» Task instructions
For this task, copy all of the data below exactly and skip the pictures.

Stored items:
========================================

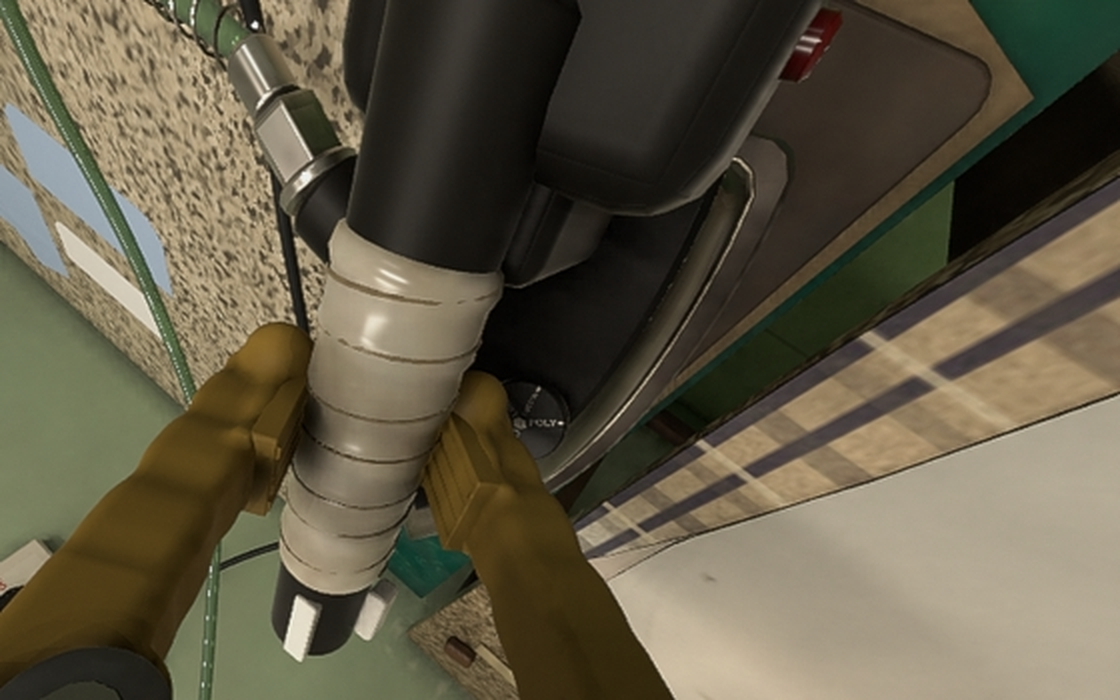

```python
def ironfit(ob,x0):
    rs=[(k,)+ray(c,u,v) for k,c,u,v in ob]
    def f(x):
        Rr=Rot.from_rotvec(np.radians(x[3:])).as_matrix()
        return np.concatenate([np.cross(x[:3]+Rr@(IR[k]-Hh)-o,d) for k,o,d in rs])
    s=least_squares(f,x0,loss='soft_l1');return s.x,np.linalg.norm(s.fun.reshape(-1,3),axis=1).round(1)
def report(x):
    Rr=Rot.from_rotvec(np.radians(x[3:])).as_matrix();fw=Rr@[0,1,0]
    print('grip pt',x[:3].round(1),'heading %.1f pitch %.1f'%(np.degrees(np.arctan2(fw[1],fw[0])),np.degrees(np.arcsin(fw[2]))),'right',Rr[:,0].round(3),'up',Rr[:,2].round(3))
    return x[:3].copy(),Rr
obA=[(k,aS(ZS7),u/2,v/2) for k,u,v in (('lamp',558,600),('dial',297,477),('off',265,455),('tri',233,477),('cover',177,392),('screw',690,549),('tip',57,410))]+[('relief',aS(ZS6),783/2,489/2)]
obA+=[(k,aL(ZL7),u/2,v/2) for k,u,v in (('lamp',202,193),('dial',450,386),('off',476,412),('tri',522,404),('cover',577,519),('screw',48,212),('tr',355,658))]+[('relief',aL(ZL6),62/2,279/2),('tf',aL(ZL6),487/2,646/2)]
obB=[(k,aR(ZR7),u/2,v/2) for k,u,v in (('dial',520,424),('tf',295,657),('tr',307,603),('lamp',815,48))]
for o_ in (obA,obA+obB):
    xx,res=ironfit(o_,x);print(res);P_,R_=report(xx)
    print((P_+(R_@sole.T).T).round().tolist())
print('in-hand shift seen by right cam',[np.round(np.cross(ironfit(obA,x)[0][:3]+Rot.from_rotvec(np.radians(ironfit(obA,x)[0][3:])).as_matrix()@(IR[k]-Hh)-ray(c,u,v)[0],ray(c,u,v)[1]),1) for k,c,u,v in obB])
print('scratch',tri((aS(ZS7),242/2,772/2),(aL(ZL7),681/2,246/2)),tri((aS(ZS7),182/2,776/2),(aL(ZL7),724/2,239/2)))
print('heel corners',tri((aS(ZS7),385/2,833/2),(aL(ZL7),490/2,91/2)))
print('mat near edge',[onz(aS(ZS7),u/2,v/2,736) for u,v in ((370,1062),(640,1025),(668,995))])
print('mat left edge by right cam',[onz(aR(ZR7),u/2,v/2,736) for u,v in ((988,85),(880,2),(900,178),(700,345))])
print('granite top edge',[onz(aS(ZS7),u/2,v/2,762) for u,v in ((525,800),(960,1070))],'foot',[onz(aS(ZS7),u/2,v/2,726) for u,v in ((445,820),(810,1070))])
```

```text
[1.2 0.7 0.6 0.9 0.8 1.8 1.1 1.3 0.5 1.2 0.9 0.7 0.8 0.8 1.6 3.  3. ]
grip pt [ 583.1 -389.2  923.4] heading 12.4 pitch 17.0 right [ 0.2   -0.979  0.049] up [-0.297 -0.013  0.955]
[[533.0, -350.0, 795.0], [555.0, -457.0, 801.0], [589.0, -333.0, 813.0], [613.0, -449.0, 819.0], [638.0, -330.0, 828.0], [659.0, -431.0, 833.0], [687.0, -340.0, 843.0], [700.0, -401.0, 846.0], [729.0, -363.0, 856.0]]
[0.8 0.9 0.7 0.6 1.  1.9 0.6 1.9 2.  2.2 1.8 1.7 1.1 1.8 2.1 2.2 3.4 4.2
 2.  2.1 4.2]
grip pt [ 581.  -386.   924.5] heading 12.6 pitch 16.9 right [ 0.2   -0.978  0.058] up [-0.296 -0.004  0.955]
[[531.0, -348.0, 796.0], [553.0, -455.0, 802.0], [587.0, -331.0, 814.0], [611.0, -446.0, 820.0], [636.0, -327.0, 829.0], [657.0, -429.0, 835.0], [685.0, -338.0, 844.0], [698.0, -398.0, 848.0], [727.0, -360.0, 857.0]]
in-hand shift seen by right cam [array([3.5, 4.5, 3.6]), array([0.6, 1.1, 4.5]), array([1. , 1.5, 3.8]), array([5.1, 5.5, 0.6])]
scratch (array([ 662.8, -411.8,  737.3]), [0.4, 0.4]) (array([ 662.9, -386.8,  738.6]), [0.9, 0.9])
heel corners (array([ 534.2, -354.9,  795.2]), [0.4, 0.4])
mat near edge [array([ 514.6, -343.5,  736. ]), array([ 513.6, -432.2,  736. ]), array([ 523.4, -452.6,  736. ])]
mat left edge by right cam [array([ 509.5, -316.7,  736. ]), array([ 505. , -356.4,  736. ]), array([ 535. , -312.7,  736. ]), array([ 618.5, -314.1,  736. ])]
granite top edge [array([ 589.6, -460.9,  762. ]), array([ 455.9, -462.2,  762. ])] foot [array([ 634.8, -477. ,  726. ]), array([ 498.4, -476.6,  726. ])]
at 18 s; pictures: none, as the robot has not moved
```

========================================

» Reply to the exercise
```python
def ironfit(ob,x0):
    rs=[(k,)+ray(c,u,v) for k,c,u,v in ob]
    def f(x):
        Rr=Rot.from_rotvec(np.radians(x[3:])).as_matrix()
        return np.concatenate([np.cross(x[:3]+Rr@(IR[k]-Hh)-o,d) for k,o,d in rs])
    s=least_squares(f,x0,loss='soft_l1');return s.x,np.linalg.norm(s.fun.reshape(-1,3),axis=1).round(1)
def report(x):
    Rr=Rot.from_rotvec(np.radians(x[3:])).as_matrix();fw=Rr@[0,1,0]
    print('grip pt',x[:3].round(1),'heading %.1f pitch %.1f'%(np.degrees(np.arctan2(fw[1],fw[0])),np.degrees(np.arcsin(fw[2]))),'right',Rr[:,0].round(3),'up',Rr[:,2].round(3))
    return x[:3].copy(),Rr
obA=[(k,aS(ZS7),u/2,v/2) for k,u,v in (('lamp',558,600),('dial',297,477),('off',265,455),('tri',233,477),('cover',177,392),('screw',690,549),('tip',57,410))]+[('relief',aS(ZS6),783/2,489/2)]
obA+=[(k,aL(ZL7),u/2,v/2) for k,u,v in (('lamp',202,193),('dial',450,386),('off',476,412),('tri',522,404),('cover',577,519),('screw',48,212),('tr',355,658))]+[('relief',aL(ZL6),62/2,279/2),('tf',aL(ZL6),487/2,646/2)]
obB=[(k,aR(ZR7),u/2,v/2) for k,u,v in (('dial',520,424),('tf',295,657),('tr',307,603),('lamp',815,48))]
for o_ in (obA,obA+obB):
    xx,res=ironfit(o_,x);print(res);P_,R_=report(xx)
    print((P_+(R_@sole.T).T).round().tolist())
print('in-hand shift seen by right cam',[np.round(np.cross(ironfit(obA,x)[0][:3]+Rot.from_rotvec(np.radians(ironfit(obA,x)[0][3:])).as_matrix()@(IR[k]-Hh)-ray(c,u,v)[0],ray(c,u,v)[1]),1) for k,c,u,v in obB])
print('scratch',tri((aS(ZS7),242/2,772/2),(aL(ZL7),681/2,246/2)),tri((aS(ZS7),182/2,776/2),(aL(ZL7),724/2,239/2)))
print('heel corners',tri((aS(ZS7),385/2,833/2),(aL(ZL7),490/2,91/2)))
print('mat near edge',[onz(aS(ZS7),u/2,v/2,736) for u,v in ((370,1062),(640,1025),(668,995))])
print('mat left edge by right cam',[onz(aR(ZR7),u/2,v/2,736) for u,v in ((988,85),(880,2),(900,178),(700,345))])
print('granite top edge',[onz(aS(ZS7),u/2,v/2,762) for u,v in ((525,800),(960,1070))],'foot',[onz(aS(ZS7),u/2,v/2,726) for u,v in ((445,820),(810,1070))])
```

```text
[1.2 0.7 0.6 0.9 0.8 1.8 1.1 1.3 0.5 1.2 0.9 0.7 0.8 0.8 1.6 3.  3. ]
grip pt [ 583.1 -389.2  923.4] heading 12.4 pitch 17.0 right [ 0.2   -0.979  0.049] up [-0.297 -0.013  0.955]
[[533.0, -350.0, 795.0], [555.0, -457.0, 801.0], [589.0, -333.0, 813.0], [613.0, -449.0, 819.0], [638.0, -330.0, 828.0], [659.0, -431.0, 833.0], [687.0, -340.0, 843.0], [700.0, -401.0, 846.0], [729.0, -363.0, 856.0]]
[0.8 0.9 0.7 0.6 1.  1.9 0.6 1.9 2.  2.2 1.8 1.7 1.1 1.8 2.1 2.2 3.4 4.2
 2.  2.1 4.2]
grip pt [ 581.  -386.   924.5] heading 12.6 pitch 16.9 right [ 0.2   -0.978  0.058] up [-0.296 -0.004  0.955]
[[531.0, -348.0, 796.0], [553.0, -455.0, 802.0], [587.0, -331.0, 814.0], [611.0, -446.0, 820.0], [636.0, -327.0, 829.0], [657.0, -429.0, 835.0], [685.0, -338.0, 844.0], [698.0, -398.0, 848.0], [727.0, -360.0, 857.0]]
in-hand shift seen by right cam [array([3.5, 4.5, 3.6]), array([0.6, 1.1, 4.5]), array([1. , 1.5, 3.8]), array([5.1, 5.5, 0.6])]
scratch (array([ 662.8, -411.8,  737.3]), [0.4, 0.4]) (array([ 662.9, -386.8,  738.6]), [0.9, 0.9])
heel corners (array([ 534.2, -354.9,  795.2]), [0.4, 0.4])
mat near edge [array([ 514.6, -343.5,  736. ]), array([ 513.6, -432.2,  736. ]), array([ 523.4, -452.6,  736. ])]
mat left edge by right cam [array([ 509.5, -316.7,  736. ]), array([ 505. , -356.4,  736. ]), array([ 535. , -312.7,  736. ]), array([ 618.5, -314.1,  736. ])]
granite top edge [array([ 589.6, -460.9,  762. ]), array([ 455.9, -462.2,  762. ])] foot [array([ 634.8, -477. ,  726. ]), array([ 498.4, -476.6,  726. ])]
at 18 s; pictures: none, as the robot has not moved
```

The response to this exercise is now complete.